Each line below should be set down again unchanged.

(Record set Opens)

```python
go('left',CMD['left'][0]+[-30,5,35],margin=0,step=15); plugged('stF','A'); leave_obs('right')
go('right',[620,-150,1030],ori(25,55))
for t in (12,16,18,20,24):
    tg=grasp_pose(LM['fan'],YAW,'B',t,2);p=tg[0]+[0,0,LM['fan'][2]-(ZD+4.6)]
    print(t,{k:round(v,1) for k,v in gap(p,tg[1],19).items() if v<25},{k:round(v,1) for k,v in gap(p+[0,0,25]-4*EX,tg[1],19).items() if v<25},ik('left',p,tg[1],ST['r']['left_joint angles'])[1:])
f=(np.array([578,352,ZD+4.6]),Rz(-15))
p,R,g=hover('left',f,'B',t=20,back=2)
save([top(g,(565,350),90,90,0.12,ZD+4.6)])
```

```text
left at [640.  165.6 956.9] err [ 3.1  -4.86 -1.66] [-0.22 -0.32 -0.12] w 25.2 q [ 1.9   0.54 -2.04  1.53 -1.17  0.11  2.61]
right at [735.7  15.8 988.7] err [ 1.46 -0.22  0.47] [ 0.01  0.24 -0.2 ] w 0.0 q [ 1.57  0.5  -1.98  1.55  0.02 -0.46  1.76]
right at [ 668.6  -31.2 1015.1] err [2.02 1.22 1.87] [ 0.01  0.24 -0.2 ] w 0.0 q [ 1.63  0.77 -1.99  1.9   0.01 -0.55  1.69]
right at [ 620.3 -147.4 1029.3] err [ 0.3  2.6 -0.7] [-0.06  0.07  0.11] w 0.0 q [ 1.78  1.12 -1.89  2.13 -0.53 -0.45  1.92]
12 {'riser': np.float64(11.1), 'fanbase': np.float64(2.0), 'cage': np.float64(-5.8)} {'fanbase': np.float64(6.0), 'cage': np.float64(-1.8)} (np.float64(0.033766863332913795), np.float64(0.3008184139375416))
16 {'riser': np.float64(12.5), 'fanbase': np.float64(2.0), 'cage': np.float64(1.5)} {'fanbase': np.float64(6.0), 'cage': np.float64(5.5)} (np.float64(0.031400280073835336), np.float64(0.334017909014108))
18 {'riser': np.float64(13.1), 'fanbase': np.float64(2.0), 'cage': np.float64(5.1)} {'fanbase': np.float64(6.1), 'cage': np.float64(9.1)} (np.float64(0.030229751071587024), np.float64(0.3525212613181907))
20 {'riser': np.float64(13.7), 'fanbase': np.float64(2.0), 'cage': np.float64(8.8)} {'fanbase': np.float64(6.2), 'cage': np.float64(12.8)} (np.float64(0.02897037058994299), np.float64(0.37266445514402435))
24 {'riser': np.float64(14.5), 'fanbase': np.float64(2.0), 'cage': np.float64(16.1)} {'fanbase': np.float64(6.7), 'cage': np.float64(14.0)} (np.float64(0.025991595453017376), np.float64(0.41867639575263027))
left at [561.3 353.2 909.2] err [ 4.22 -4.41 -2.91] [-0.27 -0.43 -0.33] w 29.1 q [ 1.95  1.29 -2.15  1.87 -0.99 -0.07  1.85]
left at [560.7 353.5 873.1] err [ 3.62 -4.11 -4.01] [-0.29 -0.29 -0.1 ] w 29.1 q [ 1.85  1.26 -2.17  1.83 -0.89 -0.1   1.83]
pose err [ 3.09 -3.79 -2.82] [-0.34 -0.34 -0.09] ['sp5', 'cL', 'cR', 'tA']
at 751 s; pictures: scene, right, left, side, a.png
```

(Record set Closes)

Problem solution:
```python
go('left',CMD['left'][0]+[-30,5,35],margin=0,step=15); plugged('stF','A'); leave_obs('right')
go('right',[620,-150,1030],ori(25,55))
for t in (12,16,18,20,24):
    tg=grasp_pose(LM['fan'],YAW,'B',t,2);p=tg[0]+[0,0,LM['fan'][2]-(ZD+4.6)]
    print(t,{k:round(v,1) for k,v in gap(p,tg[1],19).items() if v<25},{k:round(v,1) for k,v in gap(p+[0,0,25]-4*EX,tg[1],19).items() if v<25},ik('left',p,tg[1],ST['r']['left_joint angles'])[1:])
f=(np.array([578,352,ZD+4.6]),Rz(-15))
p,R,g=hover('left',f,'B',t=20,back=2)
save([top(g,(565,350),90,90,0.12,ZD+4.6)])
```

```text
left at [640.  165.6 956.9] err [ 3.1  -4.86 -1.66] [-0.22 -0.32 -0.12] w 25.2 q [ 1.9   0.54 -2.04  1.53 -1.17  0.11  2.61]
right at [735.7  15.8 988.7] err [ 1.46 -0.22  0.47] [ 0.01  0.24 -0.2 ] w 0.0 q [ 1.57  0.5  -1.98  1.55  0.02 -0.46  1.76]
right at [ 668.6  -31.2 1015.1] err [2.02 1.22 1.87] [ 0.01  0.24 -0.2 ] w 0.0 q [ 1.63  0.77 -1.99  1.9   0.01 -0.55  1.69]
right at [ 620.3 -147.4 1029.3] err [ 0.3  2.6 -0.7] [-0.06  0.07  0.11] w 0.0 q [ 1.78  1.12 -1.89  2.13 -0.53 -0.45  1.92]
12 {'riser': np.float64(11.1), 'fanbase': np.float64(2.0), 'cage': np.float64(-5.8)} {'fanbase': np.float64(6.0), 'cage': np.float64(-1.8)} (np.float64(0.033766863332913795), np.float64(0.3008184139375416))
16 {'riser': np.float64(12.5), 'fanbase': np.float64(2.0), 'cage': np.float64(1.5)} {'fanbase': np.float64(6.0), 'cage': np.float64(5.5)} (np.float64(0.031400280073835336), np.float64(0.334017909014108))
18 {'riser': np.float64(13.1), 'fanbase': np.float64(2.0), 'cage': np.float64(5.1)} {'fanbase': np.float64(6.1), 'cage': np.float64(9.1)} (np.float64(0.030229751071587024), np.float64(0.3525212613181907))
20 {'riser': np.float64(13.7), 'fanbase': np.float64(2.0), 'cage': np.float64(8.8)} {'fanbase': np.float64(6.2), 'cage': np.float64(12.8)} (np.float64(0.02897037058994299), np.float64(0.37266445514402435))
24 {'riser': np.float64(14.5), 'fanbase': np.float64(2.0), 'cage': np.float64(16.1)} {'fanbase': np.float64(6.7), 'cage': np.float64(14.0)} (np.float64(0.025991595453017376), np.float64(0.41867639575263027))
left at [561.3 353.2 909.2] err [ 4.22 -4.41 -2.91] [-0.27 -0.43 -0.33] w 29.1 q [ 1.95  1.29 -2.15  1.87 -0.99 -0.07  1.85]
left at [560.7 353.5 873.1] err [ 3.62 -4.11 -4.01] [-0.29 -0.29 -0.1 ] w 29.1 q [ 1.85  1.26 -2.17  1.83 -0.89 -0.1   1.83]
pose err [ 3.09 -3.79 -2.82] [-0.34 -0.34 -0.09] ['sp5', 'cL', 'cR', 'tA']
at 751 s; pictures: scene, right, left, side, a.png
```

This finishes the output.